The U.S. Department of the Treasury announced that it will borrow $3 trillion dollars this quarter to make up for the four separate COVID-19 relief bills that authorized $3 trillion in new spending. Since March 1, the national debt has grown by $1.5 trillion.
Recovery and Relief
During Fox News’s town hall, President Trump doubled down and said that a payroll tax cut would be necessary in Congress’s next COVID-19 relief package. However, Senator Chuck Grassley (R-Iowa), who chairs the Senate Finance Committee, has expressed hesitation about moving legislation containing payroll tax cuts. Additionally, the Senate’s second highest ranking Republican, Senator John Thune (R-SD), stated he was not particularly eager to pass a payroll tax cut and instead was focusing on liability litigation and providing aid to small businesses.

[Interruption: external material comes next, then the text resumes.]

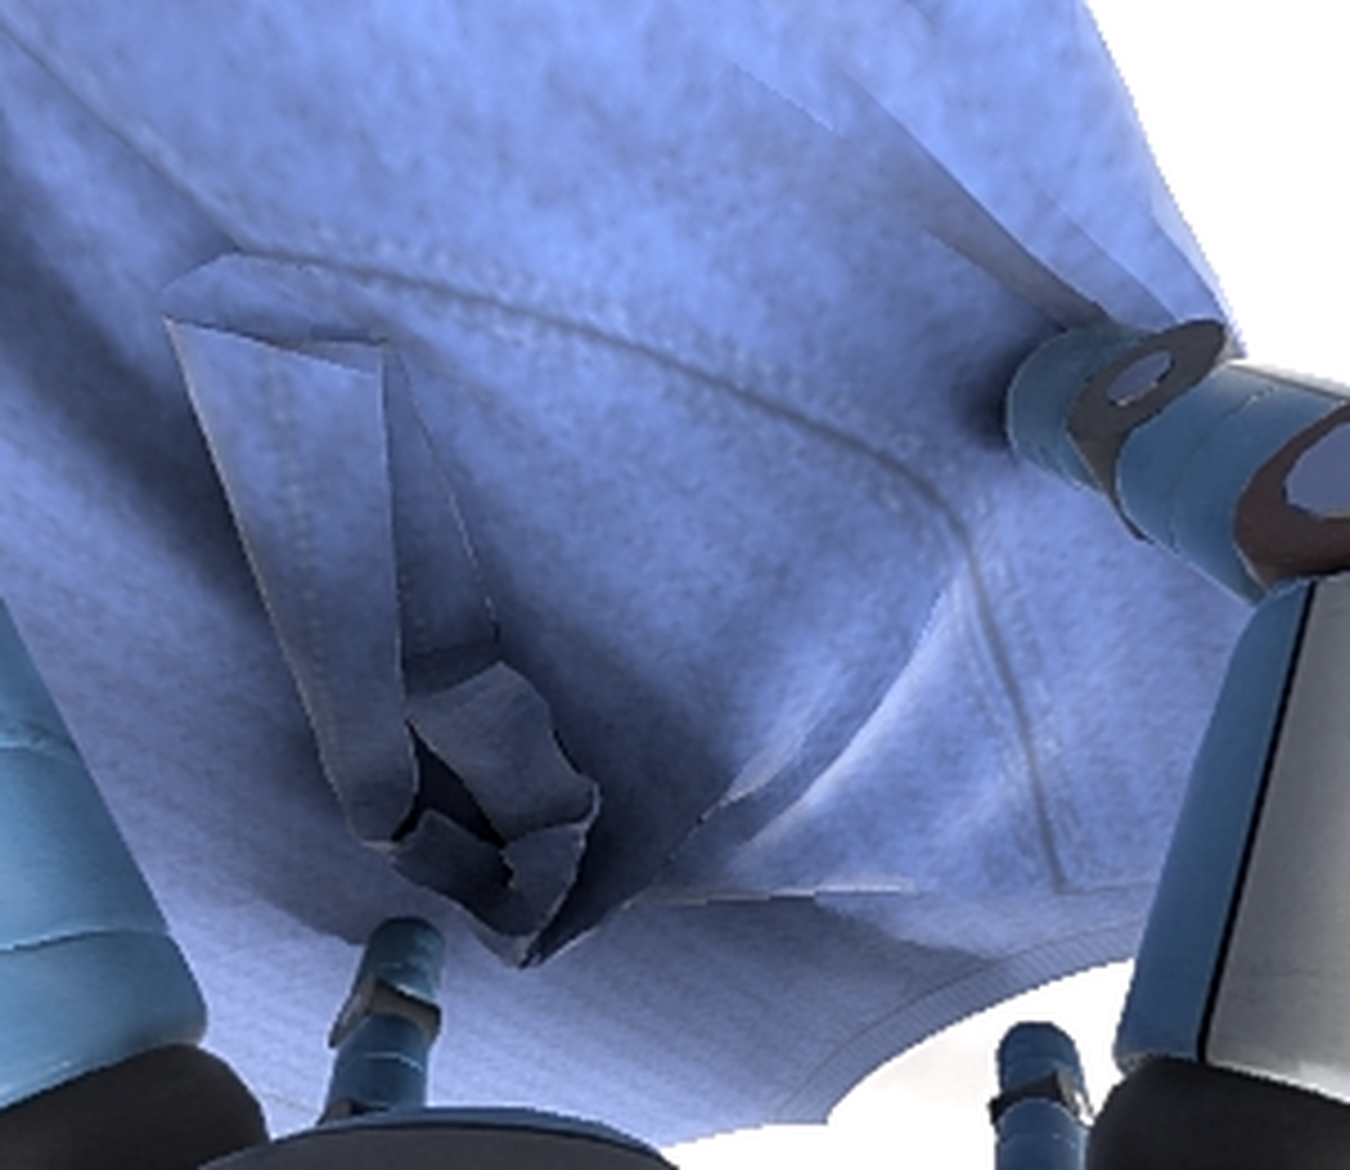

Senate Majority Leader Mitch McConnell (R-KY) stated that in the next round of COVID-19 relief legislation that liability protections for employers was his red line. Senator McConnell has explained that the bill to protect employers from litigation surrounding COVID-19 and the workplace would be “narrowly crafted” and that the bill would “not protect somebody from gross negligence.”
House Democrats are working on putting together a bill proposal for the next COVID-19 relief package. House Speaker Nancy Pelosi (D-CA) and her colleagues have created an outline for a package that would cost over $1 trillion. This package is expected to include funding to assist state and local governments. Speaker Pelosi has also stated that they would be “strengthening PPP, expanding support beyond the PPP as it has been originally presented, and then having more resources.”
According to connected vehicle data, vehicle traffic volume has continued to increase. This is a consequence of states loosening stay at home restrictions.
The state of California has sued ridesharing companies Uber and Lyft. The lawsuit alleges that both companies have been misclassifying their workers as independent contractors. The law used as a basis for the lawsuit was passed this past January.